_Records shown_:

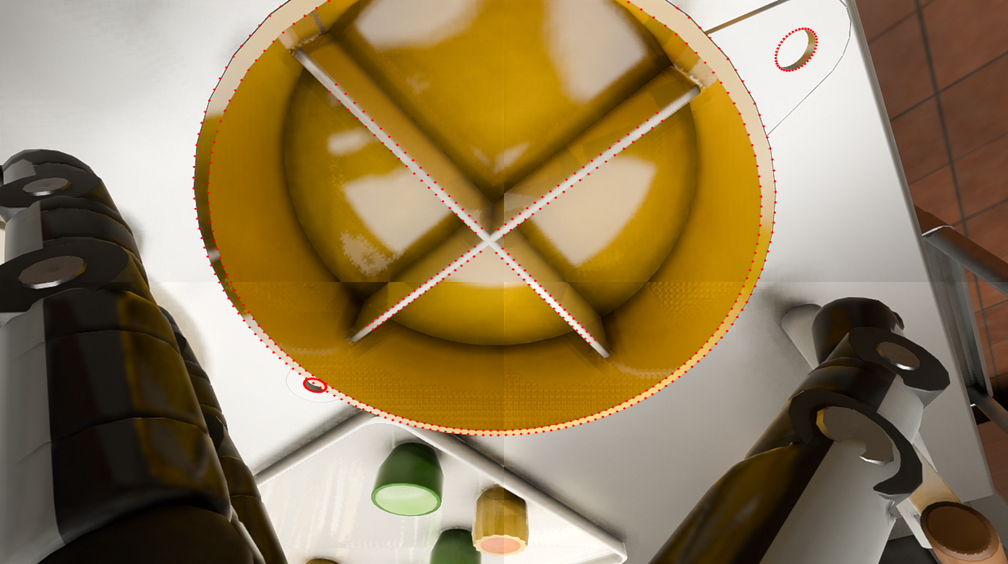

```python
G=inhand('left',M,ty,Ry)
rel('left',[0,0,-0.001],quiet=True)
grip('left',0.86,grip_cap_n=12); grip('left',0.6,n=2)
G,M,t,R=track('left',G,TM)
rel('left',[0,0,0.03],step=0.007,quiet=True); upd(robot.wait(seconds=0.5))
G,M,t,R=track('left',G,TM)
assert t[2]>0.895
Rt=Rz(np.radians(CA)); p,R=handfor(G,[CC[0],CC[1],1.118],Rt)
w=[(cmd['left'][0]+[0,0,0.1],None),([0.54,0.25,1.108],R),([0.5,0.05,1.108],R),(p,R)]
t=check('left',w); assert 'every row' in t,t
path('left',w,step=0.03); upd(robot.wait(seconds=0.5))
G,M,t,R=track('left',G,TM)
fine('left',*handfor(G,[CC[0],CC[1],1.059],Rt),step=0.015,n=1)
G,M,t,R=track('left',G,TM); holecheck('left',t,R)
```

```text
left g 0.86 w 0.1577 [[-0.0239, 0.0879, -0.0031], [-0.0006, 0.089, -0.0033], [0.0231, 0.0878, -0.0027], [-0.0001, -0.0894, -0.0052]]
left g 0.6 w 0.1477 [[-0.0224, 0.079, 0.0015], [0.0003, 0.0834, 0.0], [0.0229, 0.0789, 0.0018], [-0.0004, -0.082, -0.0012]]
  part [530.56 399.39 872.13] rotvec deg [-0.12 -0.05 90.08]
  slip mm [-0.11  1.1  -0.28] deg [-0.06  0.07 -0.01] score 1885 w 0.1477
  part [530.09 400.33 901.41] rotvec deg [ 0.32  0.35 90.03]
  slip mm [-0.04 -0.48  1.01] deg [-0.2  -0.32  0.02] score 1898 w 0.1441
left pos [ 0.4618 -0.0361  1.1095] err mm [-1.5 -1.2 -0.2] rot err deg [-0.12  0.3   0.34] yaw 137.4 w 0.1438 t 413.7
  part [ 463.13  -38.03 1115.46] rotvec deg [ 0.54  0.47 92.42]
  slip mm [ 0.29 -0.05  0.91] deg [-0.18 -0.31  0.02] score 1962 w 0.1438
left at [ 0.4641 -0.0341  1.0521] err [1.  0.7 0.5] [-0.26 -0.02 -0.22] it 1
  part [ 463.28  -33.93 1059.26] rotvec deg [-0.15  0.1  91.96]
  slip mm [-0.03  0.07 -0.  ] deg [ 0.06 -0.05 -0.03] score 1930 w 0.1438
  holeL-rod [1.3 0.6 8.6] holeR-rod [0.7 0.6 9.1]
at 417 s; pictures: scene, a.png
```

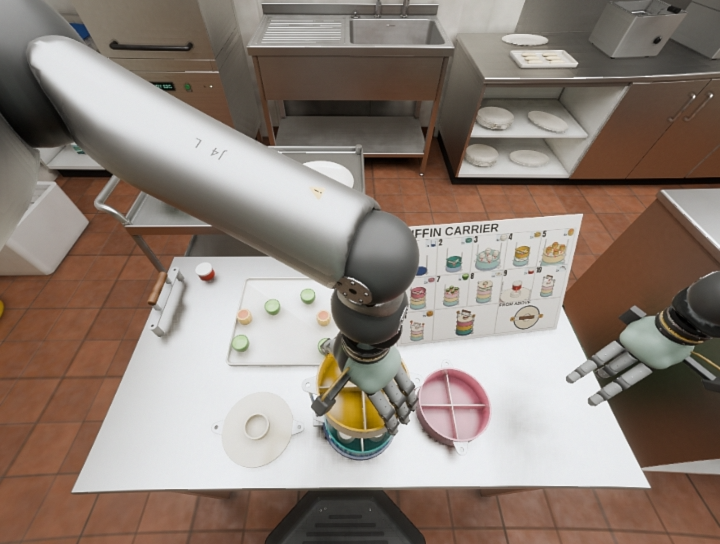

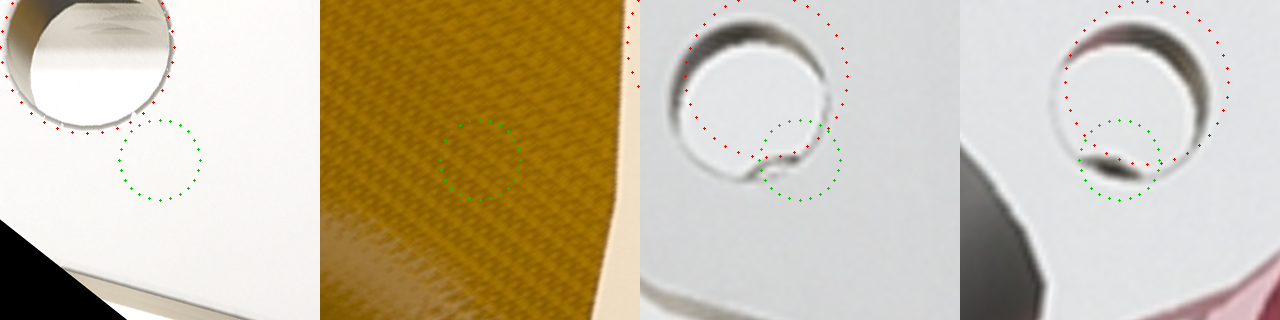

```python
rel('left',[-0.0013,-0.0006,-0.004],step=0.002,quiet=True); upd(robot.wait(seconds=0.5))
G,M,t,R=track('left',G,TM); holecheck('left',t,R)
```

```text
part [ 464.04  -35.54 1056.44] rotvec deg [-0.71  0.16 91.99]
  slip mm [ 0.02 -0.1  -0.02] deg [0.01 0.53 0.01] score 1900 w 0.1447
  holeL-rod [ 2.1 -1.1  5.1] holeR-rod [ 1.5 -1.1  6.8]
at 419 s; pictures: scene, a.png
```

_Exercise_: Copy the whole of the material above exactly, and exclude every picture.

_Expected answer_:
```python
G=inhand('left',M,ty,Ry)
rel('left',[0,0,-0.001],quiet=True)
grip('left',0.86,grip_cap_n=12); grip('left',0.6,n=2)
G,M,t,R=track('left',G,TM)
rel('left',[0,0,0.03],step=0.007,quiet=True); upd(robot.wait(seconds=0.5))
G,M,t,R=track('left',G,TM)
assert t[2]>0.895
Rt=Rz(np.radians(CA)); p,R=handfor(G,[CC[0],CC[1],1.118],Rt)
w=[(cmd['left'][0]+[0,0,0.1],None),([0.54,0.25,1.108],R),([0.5,0.05,1.108],R),(p,R)]
t=check('left',w); assert 'every row' in t,t
path('left',w,step=0.03); upd(robot.wait(seconds=0.5))
G,M,t,R=track('left',G,TM)
fine('left',*handfor(G,[CC[0],CC[1],1.059],Rt),step=0.015,n=1)
G,M,t,R=track('left',G,TM); holecheck('left',t,R)
```

```text
left g 0.86 w 0.1577 [[-0.0239, 0.0879, -0.0031], [-0.0006, 0.089, -0.0033], [0.0231, 0.0878, -0.0027], [-0.0001, -0.0894, -0.0052]]
left g 0.6 w 0.1477 [[-0.0224, 0.079, 0.0015], [0.0003, 0.0834, 0.0], [0.0229, 0.0789, 0.0018], [-0.0004, -0.082, -0.0012]]
  part [530.56 399.39 872.13] rotvec deg [-0.12 -0.05 90.08]
  slip mm [-0.11  1.1  -0.28] deg [-0.06  0.07 -0.01] score 1885 w 0.1477
  part [530.09 400.33 901.41] rotvec deg [ 0.32  0.35 90.03]
  slip mm [-0.04 -0.48  1.01] deg [-0.2  -0.32  0.02] score 1898 w 0.1441
left pos [ 0.4618 -0.0361  1.1095] err mm [-1.5 -1.2 -0.2] rot err deg [-0.12  0.3   0.34] yaw 137.4 w 0.1438 t 413.7
  part [ 463.13  -38.03 1115.46] rotvec deg [ 0.54  0.47 92.42]
  slip mm [ 0.29 -0.05  0.91] deg [-0.18 -0.31  0.02] score 1962 w 0.1438
left at [ 0.4641 -0.0341  1.0521] err [1.  0.7 0.5] [-0.26 -0.02 -0.22] it 1
  part [ 463.28  -33.93 1059.26] rotvec deg [-0.15  0.1  91.96]
  slip mm [-0.03  0.07 -0.  ] deg [ 0.06 -0.05 -0.03] score 1930 w 0.1438
  holeL-rod [1.3 0.6 8.6] holeR-rod [0.7 0.6 9.1]
at 417 s; pictures: scene, a.png
```



```python
rel('left',[-0.0013,-0.0006,-0.004],step=0.002,quiet=True); upd(robot.wait(seconds=0.5))
G,M,t,R=track('left',G,TM); holecheck('left',t,R)
```

```text
part [ 464.04  -35.54 1056.44] rotvec deg [-0.71  0.16 91.99]
  slip mm [ 0.02 -0.1  -0.02] deg [0.01 0.53 0.01] score 1900 w 0.1447
  holeL-rod [ 2.1 -1.1  5.1] holeR-rod [ 1.5 -1.1  6.8]
at 419 s; pictures: scene, a.png
```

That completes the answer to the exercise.